The dive sites themselves offer divers (from novice to professional) the opportunity to experience crystal clear waters full of colourful marine life. The main three dive sites at Koh Ha are 'The Chimney,' 'The Cathedral,' and 'Koh Ha Lagoon,' which will be discussed in greater detail. One can visit underwater pinnacles, swimthroughs, and drop offs, exploring caverns full of interesting and exciting creatures. Expect to see moray eels, hawksbill turtles, ornate ghost pipefish, octopuses, porcupine pufferfish, and barracuda on just about every dive. Several times every season manta rays and whale sharks visit the waters around Koh Ha and are used to divers. In fact, they often come closer to check us out! Between the regular reef inhabitants and the large pelagic visitors in terms of sighting regularity, one should be able to see banded sea kraits (sea snakes), blacktip reef sharks, whitetip reef sharks, frogfish and seahorses from time to time.
Turtle Photo by Ilse & Van-Roud
The depths possible at Koh Haa dive sites are anywhere up to about 25 metres, but there is little need to venture too deep, as most of the life and colour is at shallower depths. In addition, with so much to see, staying shallow will increase your dive time. Even in an hour or more, it's impossible to see everything at these wonderful these dive sites.
Visibility is among the best in Thailand, although The Similan Islands will always be the best for this due to their remote location. At Koh Ha, more than 30 metres is possible, and even on a bad day – when it can be less than 10 metres – there's still lots to see for divers who are prepared to search through the thousands of coral formations and caverns.
Batfish (Platax-orbicularis) Photo by Ilse & Van-Roud
Currents at Koh Ha are also quite gentle. Admittedly, at high and low tides during certain moon phases the currents can pick up, but the islands and underwater pinnacles protect divers led by experienced Divemasters – who have planned the dive to avoid, or drift with, the current.
In addition to diving Koh Haa, it is a fantastic place to snorkel. Whether doing so at your lunchtime surface interval or due to being a non-diver, snorkeling at Koh Ha offers great chances to see much of the marine life already mentioned without having to don scuba gear.
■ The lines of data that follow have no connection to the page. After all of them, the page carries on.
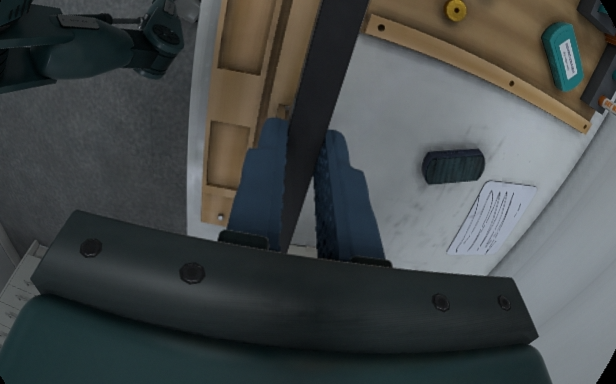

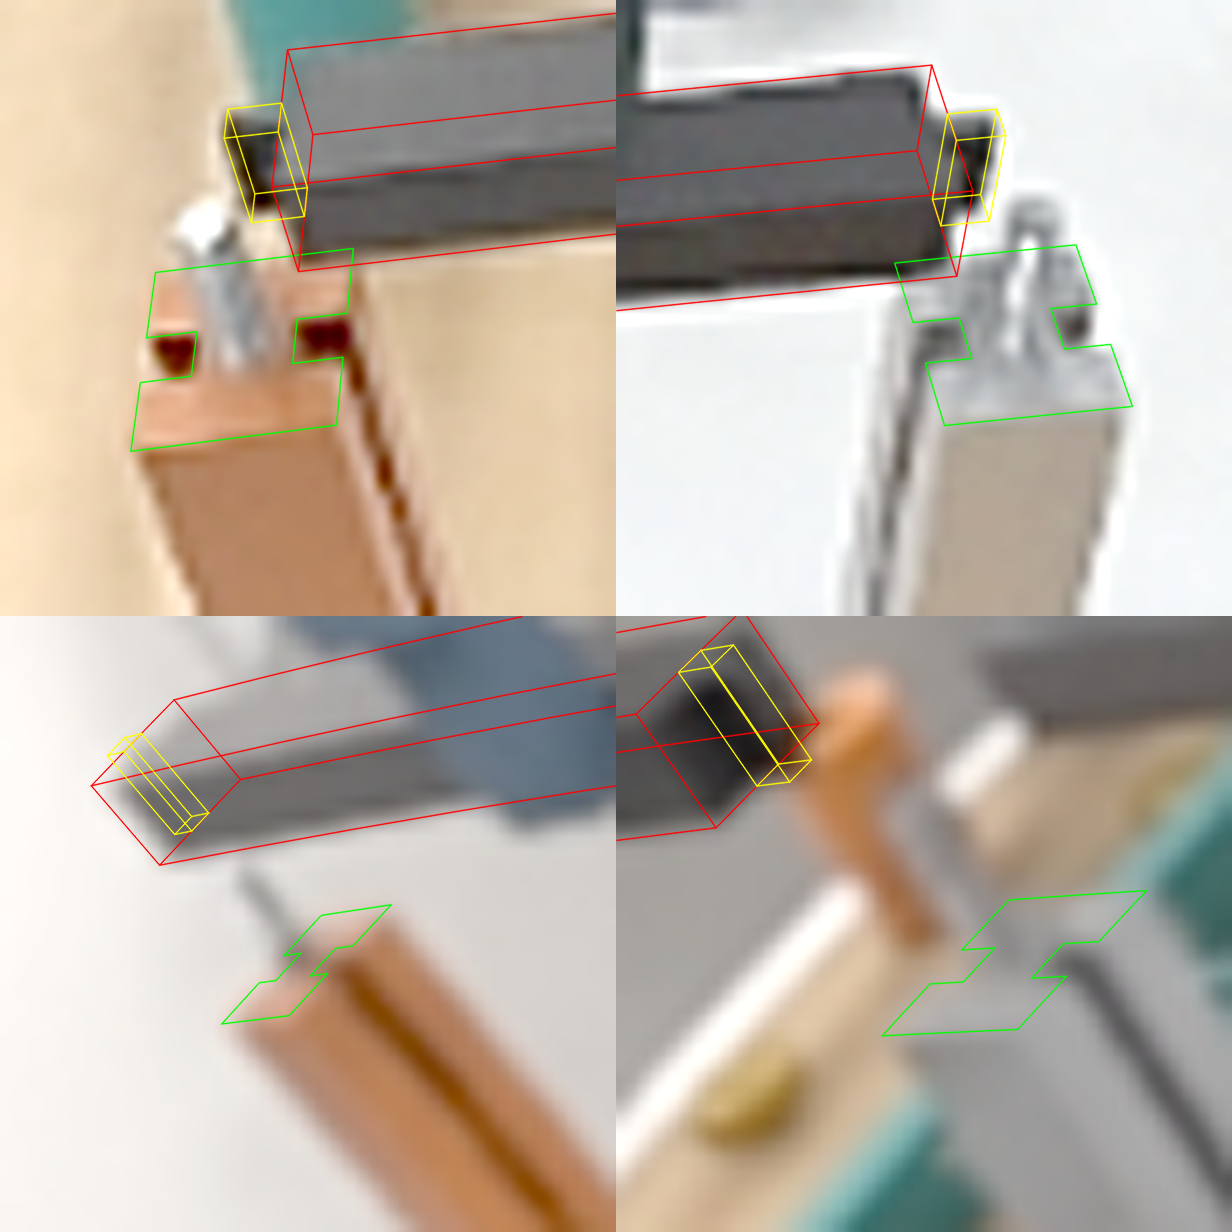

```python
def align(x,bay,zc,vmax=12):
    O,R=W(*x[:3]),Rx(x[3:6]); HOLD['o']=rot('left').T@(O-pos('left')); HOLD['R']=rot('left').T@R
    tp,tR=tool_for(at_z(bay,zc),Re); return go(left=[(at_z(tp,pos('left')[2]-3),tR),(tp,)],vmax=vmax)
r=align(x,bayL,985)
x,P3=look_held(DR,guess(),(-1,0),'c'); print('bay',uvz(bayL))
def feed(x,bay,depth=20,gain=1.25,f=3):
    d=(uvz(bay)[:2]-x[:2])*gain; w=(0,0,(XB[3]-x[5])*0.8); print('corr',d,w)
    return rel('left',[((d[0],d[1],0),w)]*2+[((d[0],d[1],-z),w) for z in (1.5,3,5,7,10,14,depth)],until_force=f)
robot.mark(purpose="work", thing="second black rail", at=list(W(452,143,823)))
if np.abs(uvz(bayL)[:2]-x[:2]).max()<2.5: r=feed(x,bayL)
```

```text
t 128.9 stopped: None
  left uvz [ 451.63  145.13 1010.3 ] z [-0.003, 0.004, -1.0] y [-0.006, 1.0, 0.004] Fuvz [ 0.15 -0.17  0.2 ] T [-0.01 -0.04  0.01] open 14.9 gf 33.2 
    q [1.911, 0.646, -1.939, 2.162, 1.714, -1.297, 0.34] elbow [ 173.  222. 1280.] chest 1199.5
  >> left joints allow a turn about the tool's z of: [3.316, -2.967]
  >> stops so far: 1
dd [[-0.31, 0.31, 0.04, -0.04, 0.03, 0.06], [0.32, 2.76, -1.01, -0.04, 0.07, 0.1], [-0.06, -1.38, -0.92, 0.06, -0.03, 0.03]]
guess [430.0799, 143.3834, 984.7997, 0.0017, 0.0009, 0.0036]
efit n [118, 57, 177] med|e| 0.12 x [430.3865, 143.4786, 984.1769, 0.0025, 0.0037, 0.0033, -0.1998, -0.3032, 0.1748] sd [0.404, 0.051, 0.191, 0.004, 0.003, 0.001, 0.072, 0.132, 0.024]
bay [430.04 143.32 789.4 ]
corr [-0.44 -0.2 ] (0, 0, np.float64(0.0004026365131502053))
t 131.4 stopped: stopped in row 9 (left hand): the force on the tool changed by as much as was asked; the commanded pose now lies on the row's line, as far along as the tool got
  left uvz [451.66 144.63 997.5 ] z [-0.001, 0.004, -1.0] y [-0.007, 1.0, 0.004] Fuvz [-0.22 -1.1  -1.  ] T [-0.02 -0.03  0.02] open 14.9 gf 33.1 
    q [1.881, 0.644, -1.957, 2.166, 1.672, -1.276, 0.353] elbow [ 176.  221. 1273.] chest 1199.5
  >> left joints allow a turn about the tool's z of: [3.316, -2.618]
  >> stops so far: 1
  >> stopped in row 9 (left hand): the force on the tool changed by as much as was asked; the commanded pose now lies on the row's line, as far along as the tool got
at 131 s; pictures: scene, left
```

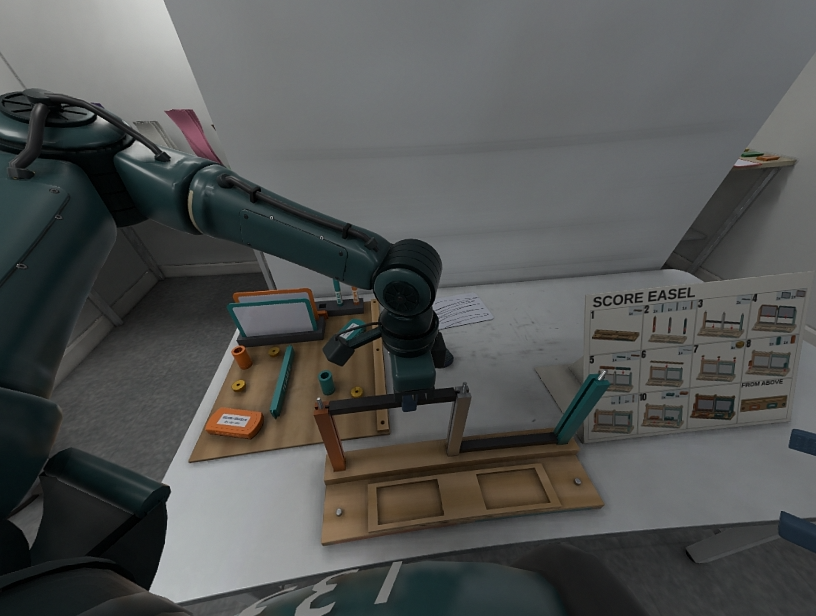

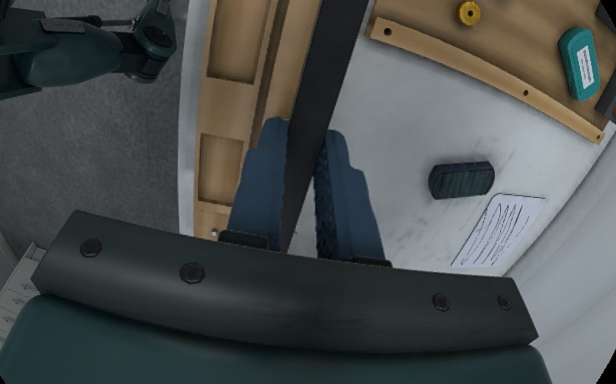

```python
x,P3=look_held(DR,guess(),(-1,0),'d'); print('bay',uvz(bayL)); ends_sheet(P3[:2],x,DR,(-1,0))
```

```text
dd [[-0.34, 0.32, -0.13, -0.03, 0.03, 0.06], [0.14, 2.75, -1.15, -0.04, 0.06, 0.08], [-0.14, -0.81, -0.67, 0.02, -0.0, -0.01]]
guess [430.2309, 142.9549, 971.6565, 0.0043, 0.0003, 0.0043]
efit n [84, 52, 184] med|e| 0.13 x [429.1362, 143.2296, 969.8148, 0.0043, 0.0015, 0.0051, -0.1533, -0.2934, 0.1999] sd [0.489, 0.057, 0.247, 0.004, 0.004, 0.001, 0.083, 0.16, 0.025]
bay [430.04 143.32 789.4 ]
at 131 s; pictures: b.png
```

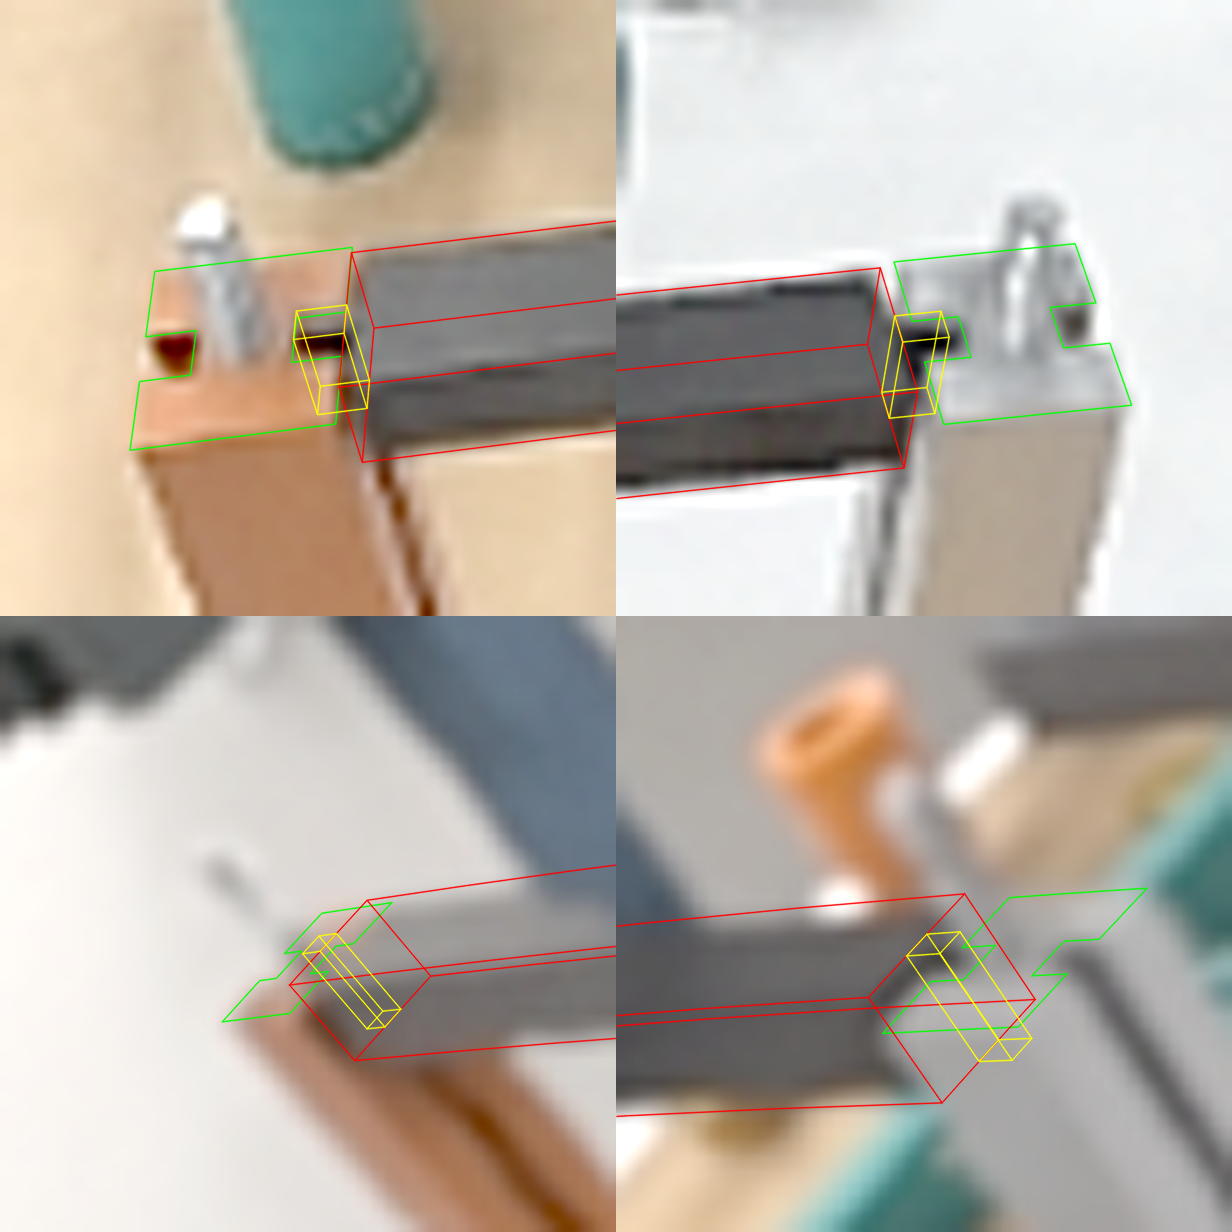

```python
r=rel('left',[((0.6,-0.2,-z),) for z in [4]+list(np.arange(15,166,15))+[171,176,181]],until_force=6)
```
There are bays, beaches and crystal-clear waters both deep and shallow where snorkelers can enjoy the sunshine and reef life from the surface of the water.
To describe The Chimney, The Lagoon, and The Cathedral properly cannot be done in just a few short paragraphs, so we have a separate section for each of them. Here we will entice you with just a few details about their main characteristics.
Lionfish (Pterois) photo by Ilse & Van-Roud
The Chimney is a large pinnacle which rises to with a few metres of the surface. Here you can enter caves and swimthroughs.
The Lagoon is, obviously, a lagoon with wonderfully clear water which is home to thousands of different life forms, including corals, invertebrates, fish and reptiles. Both above and below the water's surface is an eye-watering selection of photographic opportunities for both snorkelers and divers alike.
The Cathedral is possibly the most popular location for divers to get underwater photographs of themselves. There are caves and caverns for everyone and plenty of places to swim through. So many divers want to have or take a photo while descending into a cave, with the sunlit surface of the water above and behind them.